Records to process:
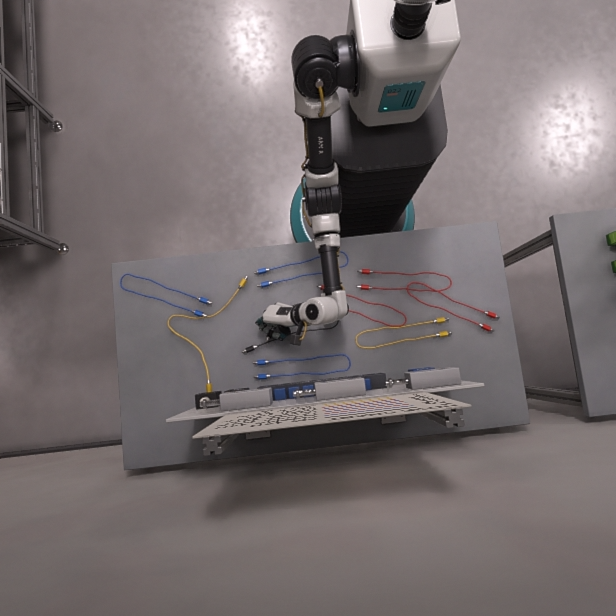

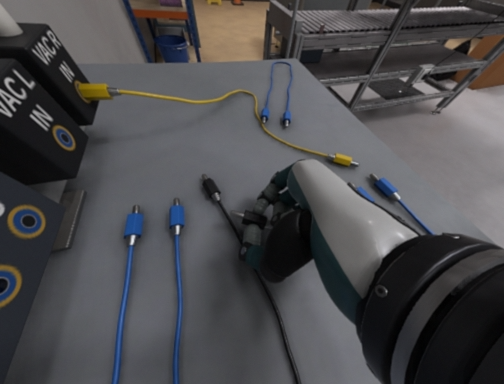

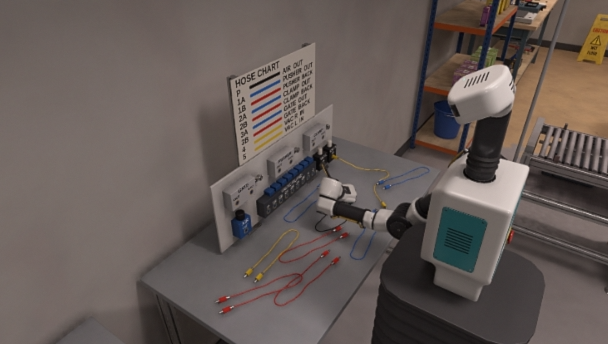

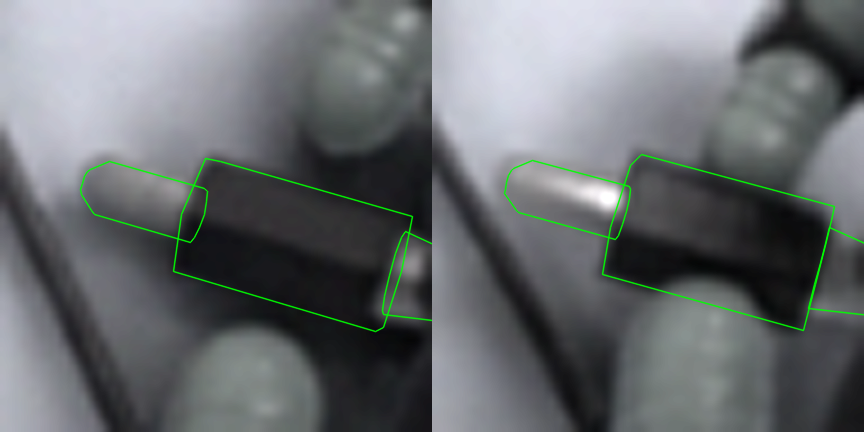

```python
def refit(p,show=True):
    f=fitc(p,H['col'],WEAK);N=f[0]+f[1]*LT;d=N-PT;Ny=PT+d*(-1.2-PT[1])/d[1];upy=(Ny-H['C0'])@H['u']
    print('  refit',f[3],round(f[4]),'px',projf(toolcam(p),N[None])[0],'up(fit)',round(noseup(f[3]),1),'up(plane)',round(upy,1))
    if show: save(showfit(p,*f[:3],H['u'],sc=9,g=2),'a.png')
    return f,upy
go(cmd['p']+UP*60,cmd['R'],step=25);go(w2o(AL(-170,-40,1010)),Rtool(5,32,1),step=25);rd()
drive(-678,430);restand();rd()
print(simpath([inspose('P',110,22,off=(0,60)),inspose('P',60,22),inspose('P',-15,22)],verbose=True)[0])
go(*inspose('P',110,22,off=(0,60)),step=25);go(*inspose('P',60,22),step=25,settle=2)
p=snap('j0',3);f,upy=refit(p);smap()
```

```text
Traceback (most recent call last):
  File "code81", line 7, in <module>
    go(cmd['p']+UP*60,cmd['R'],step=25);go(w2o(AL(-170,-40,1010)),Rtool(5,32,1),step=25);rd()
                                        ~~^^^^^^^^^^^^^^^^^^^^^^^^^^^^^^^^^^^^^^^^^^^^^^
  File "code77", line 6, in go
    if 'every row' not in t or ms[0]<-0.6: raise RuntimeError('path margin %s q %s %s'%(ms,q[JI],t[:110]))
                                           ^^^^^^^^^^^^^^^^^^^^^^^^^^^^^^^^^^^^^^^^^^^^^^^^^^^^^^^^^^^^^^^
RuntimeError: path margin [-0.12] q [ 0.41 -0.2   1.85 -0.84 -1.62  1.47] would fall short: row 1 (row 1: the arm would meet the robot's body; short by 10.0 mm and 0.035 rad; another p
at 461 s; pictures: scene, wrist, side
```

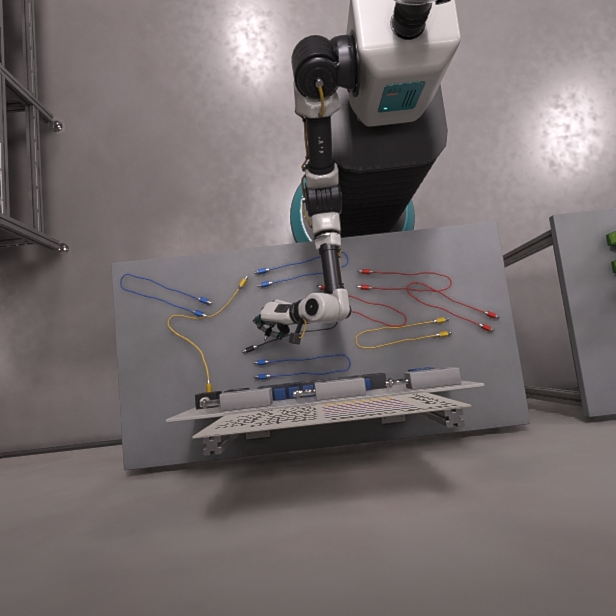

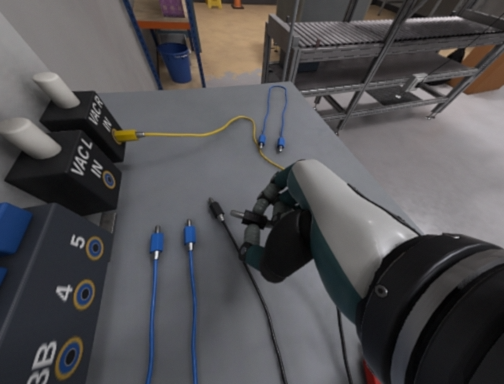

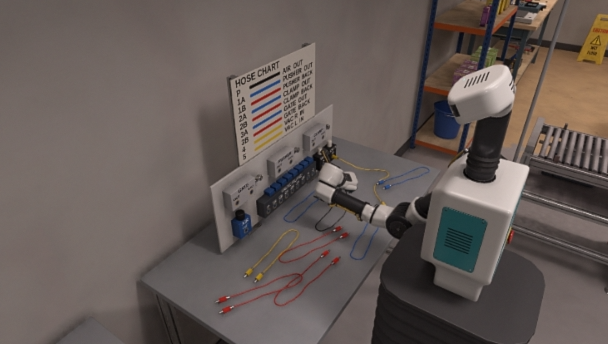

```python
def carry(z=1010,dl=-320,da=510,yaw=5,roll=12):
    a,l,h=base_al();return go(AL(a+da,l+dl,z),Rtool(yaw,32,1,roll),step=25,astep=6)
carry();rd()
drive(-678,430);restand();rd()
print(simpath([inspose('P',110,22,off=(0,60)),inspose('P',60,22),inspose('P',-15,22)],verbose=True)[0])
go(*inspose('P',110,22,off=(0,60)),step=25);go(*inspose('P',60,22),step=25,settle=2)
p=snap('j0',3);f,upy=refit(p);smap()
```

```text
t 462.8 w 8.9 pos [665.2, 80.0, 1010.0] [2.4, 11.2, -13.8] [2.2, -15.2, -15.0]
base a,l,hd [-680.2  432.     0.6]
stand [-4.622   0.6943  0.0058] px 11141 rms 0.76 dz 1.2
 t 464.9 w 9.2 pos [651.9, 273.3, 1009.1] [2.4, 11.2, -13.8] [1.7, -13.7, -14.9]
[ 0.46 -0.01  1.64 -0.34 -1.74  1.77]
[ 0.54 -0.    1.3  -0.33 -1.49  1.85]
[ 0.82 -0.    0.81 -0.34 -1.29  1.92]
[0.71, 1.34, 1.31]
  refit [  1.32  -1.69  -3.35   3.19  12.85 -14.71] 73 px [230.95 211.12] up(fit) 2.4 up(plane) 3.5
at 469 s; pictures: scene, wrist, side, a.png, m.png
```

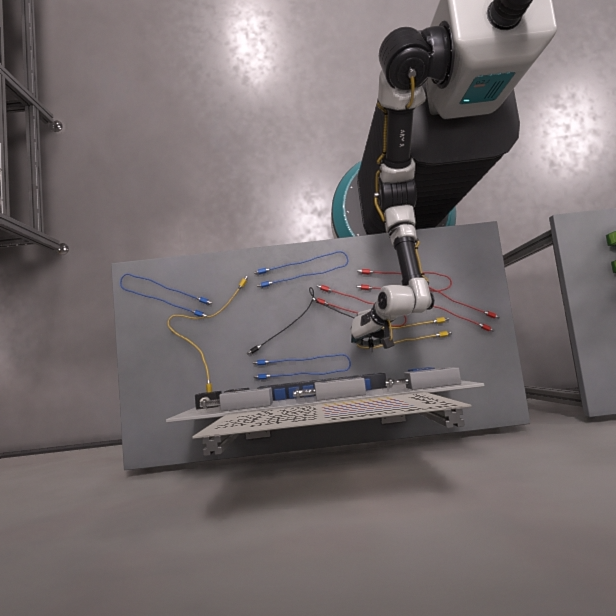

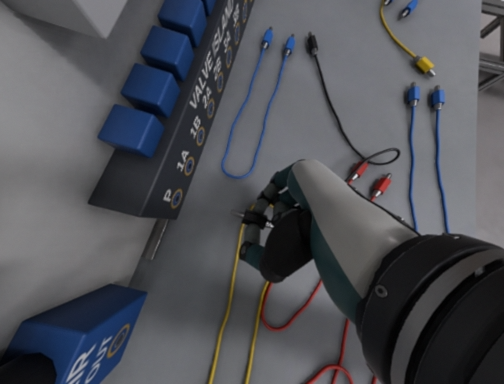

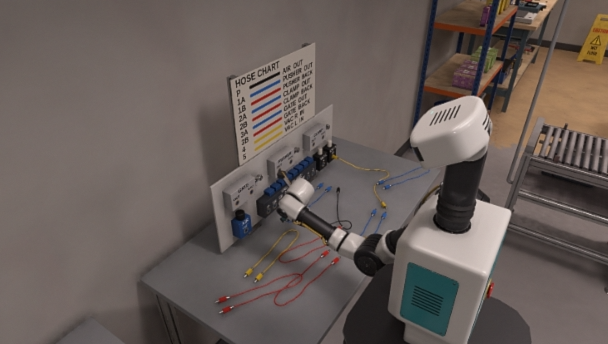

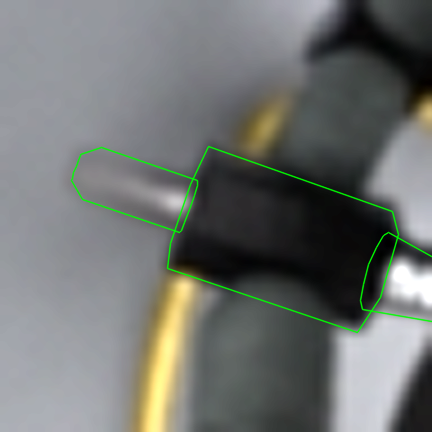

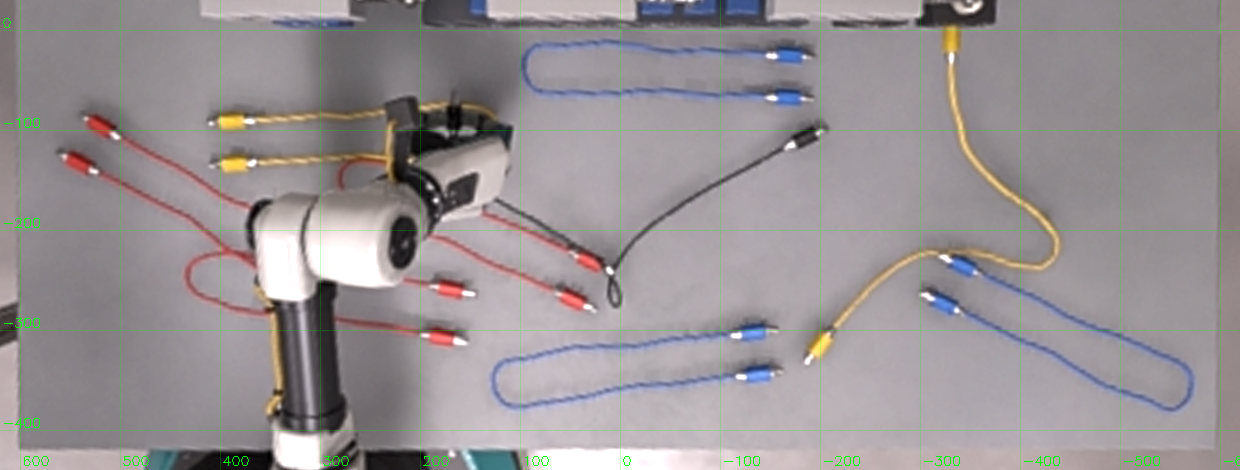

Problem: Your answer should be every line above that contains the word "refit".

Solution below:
def refit(p,show=True):
    print('  refit',f[3],round(f[4]),'px',projf(toolcam(p),N[None])[0],'up(fit)',round(noseup(f[3]),1),'up(plane)',round(upy,1))
p=snap('j0',3);f,upy=refit(p);smap()
p=snap('j0',3);f,upy=refit(p);smap()
  refit [  1.32  -1.69  -3.35   3.19  12.85 -14.71] 73 px [230.95 211.12] up(fit) 2.4 up(plane) 3.5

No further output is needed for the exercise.